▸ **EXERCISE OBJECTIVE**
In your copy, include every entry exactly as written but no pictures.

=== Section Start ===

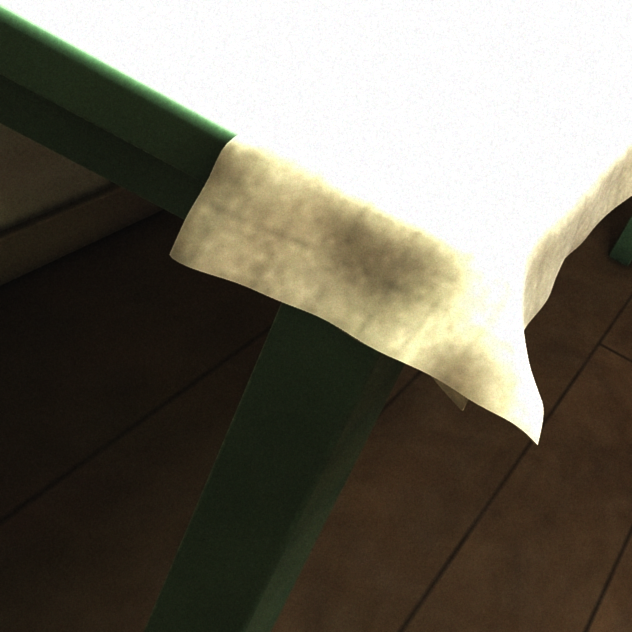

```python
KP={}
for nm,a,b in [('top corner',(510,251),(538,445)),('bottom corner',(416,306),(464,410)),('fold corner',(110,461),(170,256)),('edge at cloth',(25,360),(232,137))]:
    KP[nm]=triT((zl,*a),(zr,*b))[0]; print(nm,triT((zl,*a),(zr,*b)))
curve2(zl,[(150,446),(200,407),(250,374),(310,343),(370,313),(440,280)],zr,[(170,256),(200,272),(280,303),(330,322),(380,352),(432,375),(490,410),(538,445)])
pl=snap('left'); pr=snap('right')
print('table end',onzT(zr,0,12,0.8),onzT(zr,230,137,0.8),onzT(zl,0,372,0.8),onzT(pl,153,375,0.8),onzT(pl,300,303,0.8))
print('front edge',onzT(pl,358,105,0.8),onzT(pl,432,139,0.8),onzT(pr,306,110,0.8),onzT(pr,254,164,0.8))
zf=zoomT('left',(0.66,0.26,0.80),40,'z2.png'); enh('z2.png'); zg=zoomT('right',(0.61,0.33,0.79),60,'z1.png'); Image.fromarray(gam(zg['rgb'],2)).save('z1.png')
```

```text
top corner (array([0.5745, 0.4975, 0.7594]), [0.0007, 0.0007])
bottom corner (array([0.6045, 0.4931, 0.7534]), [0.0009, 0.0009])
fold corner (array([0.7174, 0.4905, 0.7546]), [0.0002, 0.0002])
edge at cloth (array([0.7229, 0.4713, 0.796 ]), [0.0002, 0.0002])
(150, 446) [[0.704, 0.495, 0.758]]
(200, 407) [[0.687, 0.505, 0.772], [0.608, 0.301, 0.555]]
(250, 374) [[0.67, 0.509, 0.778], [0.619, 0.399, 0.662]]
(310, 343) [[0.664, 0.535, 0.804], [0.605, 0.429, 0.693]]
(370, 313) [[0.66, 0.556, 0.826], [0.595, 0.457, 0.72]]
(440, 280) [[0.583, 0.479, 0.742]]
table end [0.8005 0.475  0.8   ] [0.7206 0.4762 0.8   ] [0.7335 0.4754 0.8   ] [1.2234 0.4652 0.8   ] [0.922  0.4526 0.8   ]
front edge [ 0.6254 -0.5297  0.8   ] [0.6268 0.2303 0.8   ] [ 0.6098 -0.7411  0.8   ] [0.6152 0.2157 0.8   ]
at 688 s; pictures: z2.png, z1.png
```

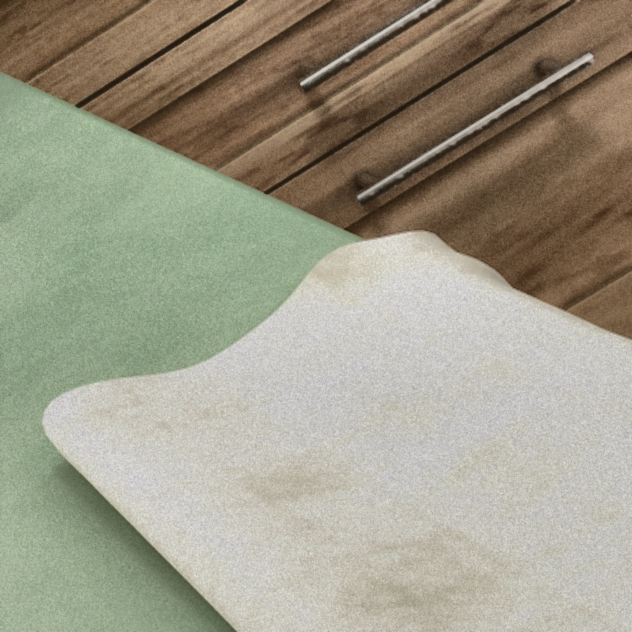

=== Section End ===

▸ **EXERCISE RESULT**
```python
KP={}
for nm,a,b in [('top corner',(510,251),(538,445)),('bottom corner',(416,306),(464,410)),('fold corner',(110,461),(170,256)),('edge at cloth',(25,360),(232,137))]:
    KP[nm]=triT((zl,*a),(zr,*b))[0]; print(nm,triT((zl,*a),(zr,*b)))
curve2(zl,[(150,446),(200,407),(250,374),(310,343),(370,313),(440,280)],zr,[(170,256),(200,272),(280,303),(330,322),(380,352),(432,375),(490,410),(538,445)])
pl=snap('left'); pr=snap('right')
print('table end',onzT(zr,0,12,0.8),onzT(zr,230,137,0.8),onzT(zl,0,372,0.8),onzT(pl,153,375,0.8),onzT(pl,300,303,0.8))
print('front edge',onzT(pl,358,105,0.8),onzT(pl,432,139,0.8),onzT(pr,306,110,0.8),onzT(pr,254,164,0.8))
zf=zoomT('left',(0.66,0.26,0.80),40,'z2.png'); enh('z2.png'); zg=zoomT('right',(0.61,0.33,0.79),60,'z1.png'); Image.fromarray(gam(zg['rgb'],2)).save('z1.png')
```

```text
top corner (array([0.5745, 0.4975, 0.7594]), [0.0007, 0.0007])
bottom corner (array([0.6045, 0.4931, 0.7534]), [0.0009, 0.0009])
fold corner (array([0.7174, 0.4905, 0.7546]), [0.0002, 0.0002])
edge at cloth (array([0.7229, 0.4713, 0.796 ]), [0.0002, 0.0002])
(150, 446) [[0.704, 0.495, 0.758]]
(200, 407) [[0.687, 0.505, 0.772], [0.608, 0.301, 0.555]]
(250, 374) [[0.67, 0.509, 0.778], [0.619, 0.399, 0.662]]
(310, 343) [[0.664, 0.535, 0.804], [0.605, 0.429, 0.693]]
(370, 313) [[0.66, 0.556, 0.826], [0.595, 0.457, 0.72]]
(440, 280) [[0.583, 0.479, 0.742]]
table end [0.8005 0.475  0.8   ] [0.7206 0.4762 0.8   ] [0.7335 0.4754 0.8   ] [1.2234 0.4652 0.8   ] [0.922  0.4526 0.8   ]
front edge [ 0.6254 -0.5297  0.8   ] [0.6268 0.2303 0.8   ] [ 0.6098 -0.7411  0.8   ] [0.6152 0.2157 0.8   ]
at 688 s; pictures: z2.png, z1.png
```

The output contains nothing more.